Hence, there is a need for an antiviral drug that is as effective as VGCV for preventing CMV and does not have its main side effect, namely myelotoxicity. Letermovir, a selective terminase inhibitor, is a new anti-CMV drug that inhibits formation and release of viral particles. It was previously approved for prophylaxis in hemopoietic-stem cell-transplant (HSCT) patients. Significantly less clinically significant CMV events were observed in HSCT patients given letermovir compared with those who received placebo [18]. No letermovir-related myelotoxicity was observed in letermovir-treated patients. A phase III trial was conducted in 600 D+/R− kidney-transplant-patients to compare letermovir with VGCV prophylaxis to prevent CMV for 28 weeks after transplantation [19]. The results were recently reported. The proportion of patients with CMV disease through the first year after transplantation was similar with both drugs, i.e., 10.4% with letermovir and 11.8% with VGCV. Conversely, drug-related adverse events during the 28 weeks after transplantation were reported more often with VGCV (35%) compared with letermovir (19.9%). The incidence of neutropenia, defined as an absolute neutrophil count < 1000/μL, during the treatment phase was lower with letermovir than with VGCV (4.1% versus 19.5%; difference, −15.4%; 95% CI, −20.7, −10.5). This study shows that letermovir was not inferior to VGCV for preventing CVM disease during the first year after transplantation and had a lower rate of myelotoxicity [19].
Development of Resistant/Refractory CMV Infection
Resistant CMV infection is defined as detection of a known viral genetic mutation(s) that decreases the susceptibility to one or more anti-CMV medications, while refractory CMV infection is characterized by persistent signs and symptoms of CMV disease and/or persistent CMV DNAemia that fails to improve, defined as a < 1 log10 (< 10×) decrease in CMV viral load or increases after at least 2 weeks of appropriately dosed antiviral therapy [14].
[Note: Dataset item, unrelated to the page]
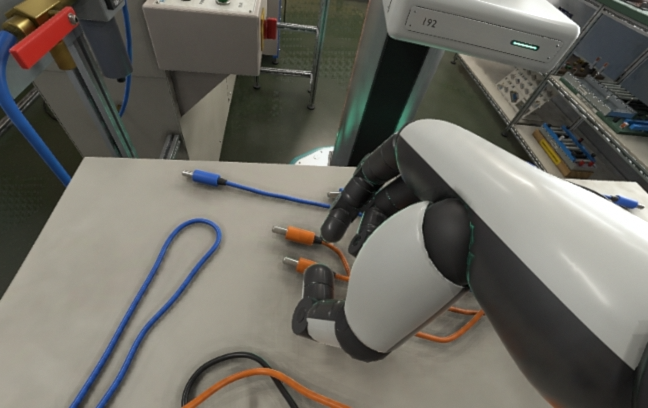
Clinical disease from resistant/refractory (R/R) CMV ranges from asymptomatic infection to severe or even fatal tissue invasive disease. Across multiples studies, it is associated with poor outcomes, including higher rates of hospitalization, increased length of hospital stay, higher costs, increased adverse events from alternative CMV therapies, increased rates of rejection and allograft loss, and increased mortality [7, 20–22]. The most significant risk factor for resistant CMV across numerous trials is the lack of prior CMV immunity, seen in CMV mismatched D+/R− recipients; other risk factors for development of resistant CMV include inadequate antiviral drug dose or delivery, prolonged antiviral drug exposure (usually > 5 months), ongoing active viral replication while on antiviral therapy, intense immunosuppressive therapy, and exposure to therapeutic antiviral drugs with a lower barrier to resistance. When used for treatment, letermovir seems to have the lowest barrier, followed by maribavir and GCV/VGCV [20, 23–27]. Robust data on rates of letermovir resistance are not available, as the drug has not been used for treatment; low rates were seen after prophylaxis, similar to prophylaxis trials with other agents [28].
The frequency of CMV resistance in the SOT population is quite variable across different organs and programs. The incidence of resistance after GCV therapy in SOT patients is generally low (< 5%), although it seems to be higher in some published reports, ranging from 5% to 12% [25, 29, 30], and as high as 18% in lung recipients [31, 32] and 31% in intestinal and multivisceral organ transplant recipients [33, 34]. Rates of genetic resistance have been measured routinely in only a few large trials. In the IMPACT trial comparing 100 days versus 200 days of VGCV prophylaxis in D+/R− kidney recipients, the incidence of resistance was similar at ~ 2% after 100–200 days of either GCV or VGCV prophylaxis [35]. In the VICTOR trial comparing treatment with intravenous GCV with oral VGCV, 3% of both groups (almost half of whom had prior prophylaxis with GCV or VGCV) had documented resistance testing at the time of treatment initiation [36].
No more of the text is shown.